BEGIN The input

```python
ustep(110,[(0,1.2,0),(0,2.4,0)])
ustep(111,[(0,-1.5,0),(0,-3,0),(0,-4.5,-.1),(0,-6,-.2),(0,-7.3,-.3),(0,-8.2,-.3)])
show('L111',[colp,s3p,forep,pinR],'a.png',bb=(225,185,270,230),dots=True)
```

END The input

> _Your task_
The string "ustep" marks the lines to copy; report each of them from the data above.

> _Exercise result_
ustep(110,[(0,1.2,0),(0,2.4,0)])
ustep(111,[(0,-1.5,0),(0,-3,0),(0,-4.5,-.1),(0,-6,-.2),(0,-7.3,-.3),(0,-8.2,-.3)])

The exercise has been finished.